Jenny Perkins's Avatar
Jenny Perkins posted a reply #4888 12 Nov 2019 18:49
I am a Southgate resident, living near Meadway. I already use public transport for a large percentage of my travel. Currently, that involves walking along High Street to the tube, breathing in fumes from queues of traffic that are often queuing from Southgate Circus to Blagdens Close/The Close because of significant congestion on Southgate Circus, usually caused by one or more car parking badly on Chase Side and snarling the whole thing up.

I do use my car locally to transport my disabled husband, and we do use the Meadway cut-through, so as to keep the overall journey distance down and to avoid causing unnecessary pollution by idling in the queues on High Street, trying to get to Southgate Circus. I also walk along Meadway when going to the park on my own when my husband is too ill to get out.

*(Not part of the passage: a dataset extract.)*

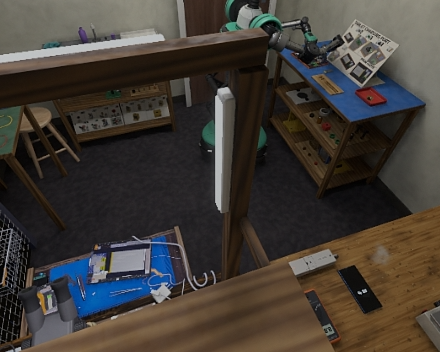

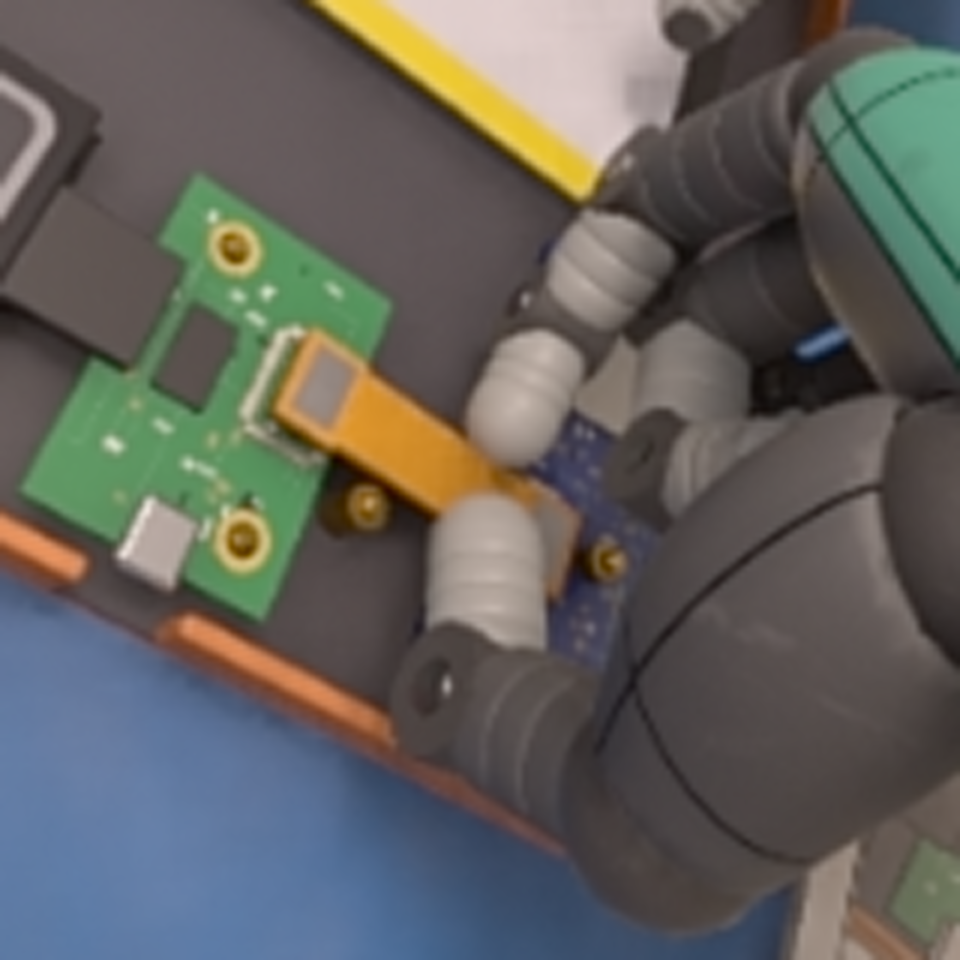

If you really want to reduce pollution, you will take action on congestion in Southgate Circus/High Street by enforcing legal parking effectively on Chase Side. The problem in the Fox Lane area is not really pollution. It is a lovely, leafy area and when I walk there, I never have to breathe in car fumes in the way that I regularly do on High Street.

Forget this idea, which will only increase overall pollution in the local area and do what is actually needed in the Fox Lane area, i.e. traffic calming and speed bumps. The problem is not pollution but excessive speed. This can adequately be solved by well thought through traffic calming.